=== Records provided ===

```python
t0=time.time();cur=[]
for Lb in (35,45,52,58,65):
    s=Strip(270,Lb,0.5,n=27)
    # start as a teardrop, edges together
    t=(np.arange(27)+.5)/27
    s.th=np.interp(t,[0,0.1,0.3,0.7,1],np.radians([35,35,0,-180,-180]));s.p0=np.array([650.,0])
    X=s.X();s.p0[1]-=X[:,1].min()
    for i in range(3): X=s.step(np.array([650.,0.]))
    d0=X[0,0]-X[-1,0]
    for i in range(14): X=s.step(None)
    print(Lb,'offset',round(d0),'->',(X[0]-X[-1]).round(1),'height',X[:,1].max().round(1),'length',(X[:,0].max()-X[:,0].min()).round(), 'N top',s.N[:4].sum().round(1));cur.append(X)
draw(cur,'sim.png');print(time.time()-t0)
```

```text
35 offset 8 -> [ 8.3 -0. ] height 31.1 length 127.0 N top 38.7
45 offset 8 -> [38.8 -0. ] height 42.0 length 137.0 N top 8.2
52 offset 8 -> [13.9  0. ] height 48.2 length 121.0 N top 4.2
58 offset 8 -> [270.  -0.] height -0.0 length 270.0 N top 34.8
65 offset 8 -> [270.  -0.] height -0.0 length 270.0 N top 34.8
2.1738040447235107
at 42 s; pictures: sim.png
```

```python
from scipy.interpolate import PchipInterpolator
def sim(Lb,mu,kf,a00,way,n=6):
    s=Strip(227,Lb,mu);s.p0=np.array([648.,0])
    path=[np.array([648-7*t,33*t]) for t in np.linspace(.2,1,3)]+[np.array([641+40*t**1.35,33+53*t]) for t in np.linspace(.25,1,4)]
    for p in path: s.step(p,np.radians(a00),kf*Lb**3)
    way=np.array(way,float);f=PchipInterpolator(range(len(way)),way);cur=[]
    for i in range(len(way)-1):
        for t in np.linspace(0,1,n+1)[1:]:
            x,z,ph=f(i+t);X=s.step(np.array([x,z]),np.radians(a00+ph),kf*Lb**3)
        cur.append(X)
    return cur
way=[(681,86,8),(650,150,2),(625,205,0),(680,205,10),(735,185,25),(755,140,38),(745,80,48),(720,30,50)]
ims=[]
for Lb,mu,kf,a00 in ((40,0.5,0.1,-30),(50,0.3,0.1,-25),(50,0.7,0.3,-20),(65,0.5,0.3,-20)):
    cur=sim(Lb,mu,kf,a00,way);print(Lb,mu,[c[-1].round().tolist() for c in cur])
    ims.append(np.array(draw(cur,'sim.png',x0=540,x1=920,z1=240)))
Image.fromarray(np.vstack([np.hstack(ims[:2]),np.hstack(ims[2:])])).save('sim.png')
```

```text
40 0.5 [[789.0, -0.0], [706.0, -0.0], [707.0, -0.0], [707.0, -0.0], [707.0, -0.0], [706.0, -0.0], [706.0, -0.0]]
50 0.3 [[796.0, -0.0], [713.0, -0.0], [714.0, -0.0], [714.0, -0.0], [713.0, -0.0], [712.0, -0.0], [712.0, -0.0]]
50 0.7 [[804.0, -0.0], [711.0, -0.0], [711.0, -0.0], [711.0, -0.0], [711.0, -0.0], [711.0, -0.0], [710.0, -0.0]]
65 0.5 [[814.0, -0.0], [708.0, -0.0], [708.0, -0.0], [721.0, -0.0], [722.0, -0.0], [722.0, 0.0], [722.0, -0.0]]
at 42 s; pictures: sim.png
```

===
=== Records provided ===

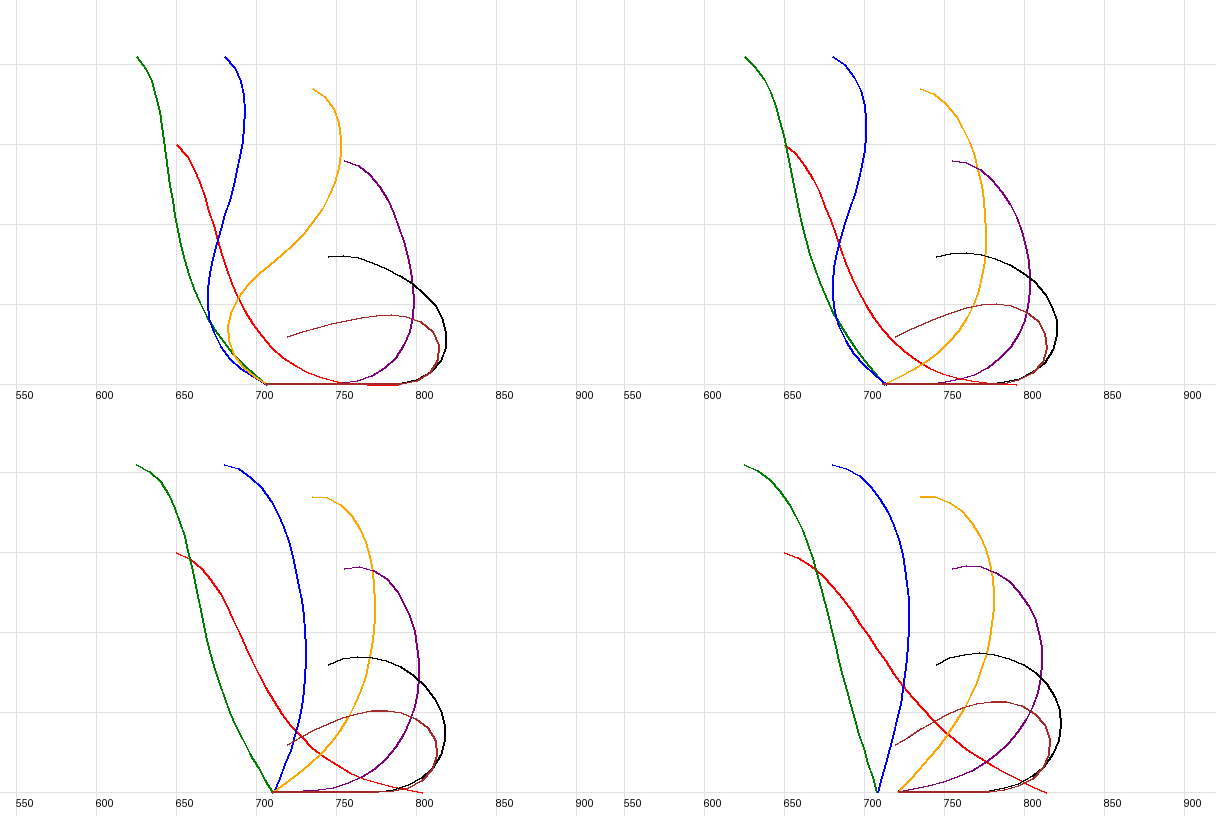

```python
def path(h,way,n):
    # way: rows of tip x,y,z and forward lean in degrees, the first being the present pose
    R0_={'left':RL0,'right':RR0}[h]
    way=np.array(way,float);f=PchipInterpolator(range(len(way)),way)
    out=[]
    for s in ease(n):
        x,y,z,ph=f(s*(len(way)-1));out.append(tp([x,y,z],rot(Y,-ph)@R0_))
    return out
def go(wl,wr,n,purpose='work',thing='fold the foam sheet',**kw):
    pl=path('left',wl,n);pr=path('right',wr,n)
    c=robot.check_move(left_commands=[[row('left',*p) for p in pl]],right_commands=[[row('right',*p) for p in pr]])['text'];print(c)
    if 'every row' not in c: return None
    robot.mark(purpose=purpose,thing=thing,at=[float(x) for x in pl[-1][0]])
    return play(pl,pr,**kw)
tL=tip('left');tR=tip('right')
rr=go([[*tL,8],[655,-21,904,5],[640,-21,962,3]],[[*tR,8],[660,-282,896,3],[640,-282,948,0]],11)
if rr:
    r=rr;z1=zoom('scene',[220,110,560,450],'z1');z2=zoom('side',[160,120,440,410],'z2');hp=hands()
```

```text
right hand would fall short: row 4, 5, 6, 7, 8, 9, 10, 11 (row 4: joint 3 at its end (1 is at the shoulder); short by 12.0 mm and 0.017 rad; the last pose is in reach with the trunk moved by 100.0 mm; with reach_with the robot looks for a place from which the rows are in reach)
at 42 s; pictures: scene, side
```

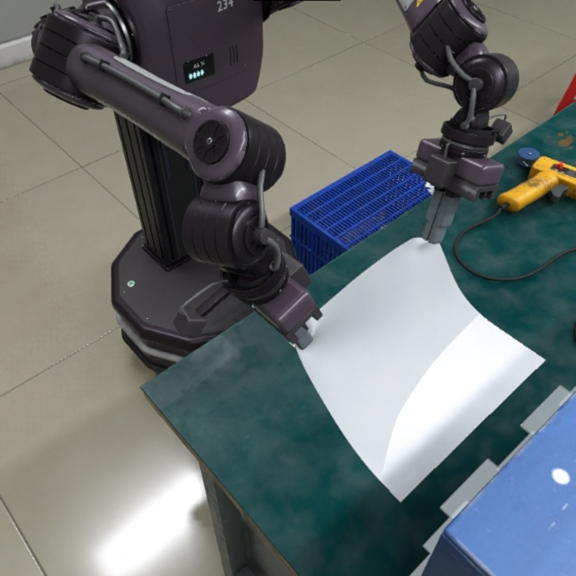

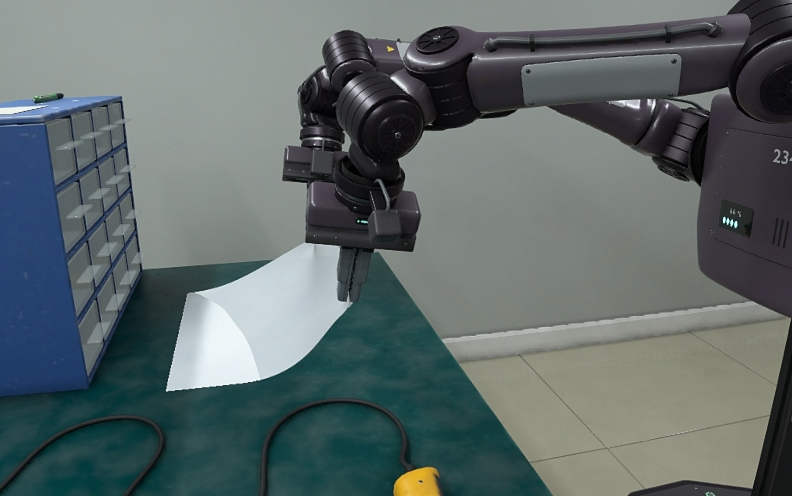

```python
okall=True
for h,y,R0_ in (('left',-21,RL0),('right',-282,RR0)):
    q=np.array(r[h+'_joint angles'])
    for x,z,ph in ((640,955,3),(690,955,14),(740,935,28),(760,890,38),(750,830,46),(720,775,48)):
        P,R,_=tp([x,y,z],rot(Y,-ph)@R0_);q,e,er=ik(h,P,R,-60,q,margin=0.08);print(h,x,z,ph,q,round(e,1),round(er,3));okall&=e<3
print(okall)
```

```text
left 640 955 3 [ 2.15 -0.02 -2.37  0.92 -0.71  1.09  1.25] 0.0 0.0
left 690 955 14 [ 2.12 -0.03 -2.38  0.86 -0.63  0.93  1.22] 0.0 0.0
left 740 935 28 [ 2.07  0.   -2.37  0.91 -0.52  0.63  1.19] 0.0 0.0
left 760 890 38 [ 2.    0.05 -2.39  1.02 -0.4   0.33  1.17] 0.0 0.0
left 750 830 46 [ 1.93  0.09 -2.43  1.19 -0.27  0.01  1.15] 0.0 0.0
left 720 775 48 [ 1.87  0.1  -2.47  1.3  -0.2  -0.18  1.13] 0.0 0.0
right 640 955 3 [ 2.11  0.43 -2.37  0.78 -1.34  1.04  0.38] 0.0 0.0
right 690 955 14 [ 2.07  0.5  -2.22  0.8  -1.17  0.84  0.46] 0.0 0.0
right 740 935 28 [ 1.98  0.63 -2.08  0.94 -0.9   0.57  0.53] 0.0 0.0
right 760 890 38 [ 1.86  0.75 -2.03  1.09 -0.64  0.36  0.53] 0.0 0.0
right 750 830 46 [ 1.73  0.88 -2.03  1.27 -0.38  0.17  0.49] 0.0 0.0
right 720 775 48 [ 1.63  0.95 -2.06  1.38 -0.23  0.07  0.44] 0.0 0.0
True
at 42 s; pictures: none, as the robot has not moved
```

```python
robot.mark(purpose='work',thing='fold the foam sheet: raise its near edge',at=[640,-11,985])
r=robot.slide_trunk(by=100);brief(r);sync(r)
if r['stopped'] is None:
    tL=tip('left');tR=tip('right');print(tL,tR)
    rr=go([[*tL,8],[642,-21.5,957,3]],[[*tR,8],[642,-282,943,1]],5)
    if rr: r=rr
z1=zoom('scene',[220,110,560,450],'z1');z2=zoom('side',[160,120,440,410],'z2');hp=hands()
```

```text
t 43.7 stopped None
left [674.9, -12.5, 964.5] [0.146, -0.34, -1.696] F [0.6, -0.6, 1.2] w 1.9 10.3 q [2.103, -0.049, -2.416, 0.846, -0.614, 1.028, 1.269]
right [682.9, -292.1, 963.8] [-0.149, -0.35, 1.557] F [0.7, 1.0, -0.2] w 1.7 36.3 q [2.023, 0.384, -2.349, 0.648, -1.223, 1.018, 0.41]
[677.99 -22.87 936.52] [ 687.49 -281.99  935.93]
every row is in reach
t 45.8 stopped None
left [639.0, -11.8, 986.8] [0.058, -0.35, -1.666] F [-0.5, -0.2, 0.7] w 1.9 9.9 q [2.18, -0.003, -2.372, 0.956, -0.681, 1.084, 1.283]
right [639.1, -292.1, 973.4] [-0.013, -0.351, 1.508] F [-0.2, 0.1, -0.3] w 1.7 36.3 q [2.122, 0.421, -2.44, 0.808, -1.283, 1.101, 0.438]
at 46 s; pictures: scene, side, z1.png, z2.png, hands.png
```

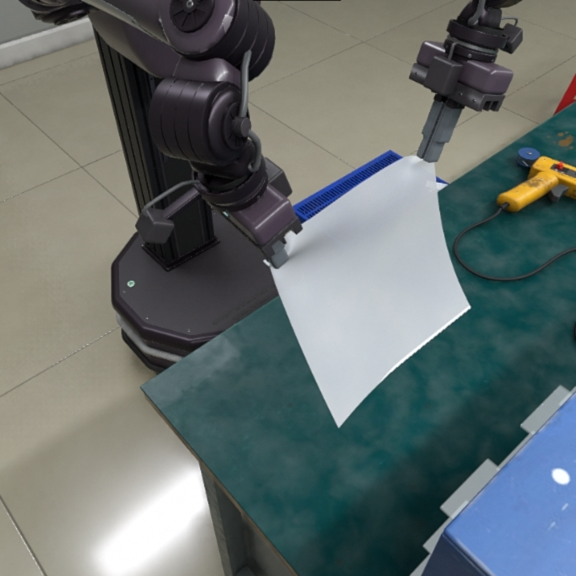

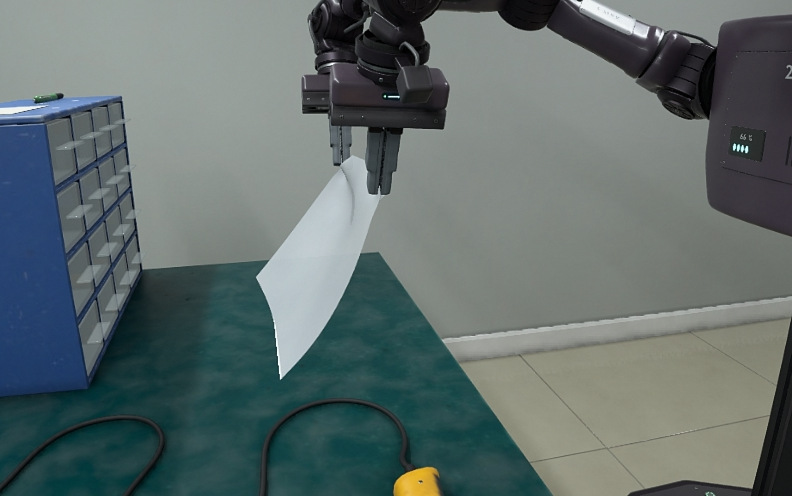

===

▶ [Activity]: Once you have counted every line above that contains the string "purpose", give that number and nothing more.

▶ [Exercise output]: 3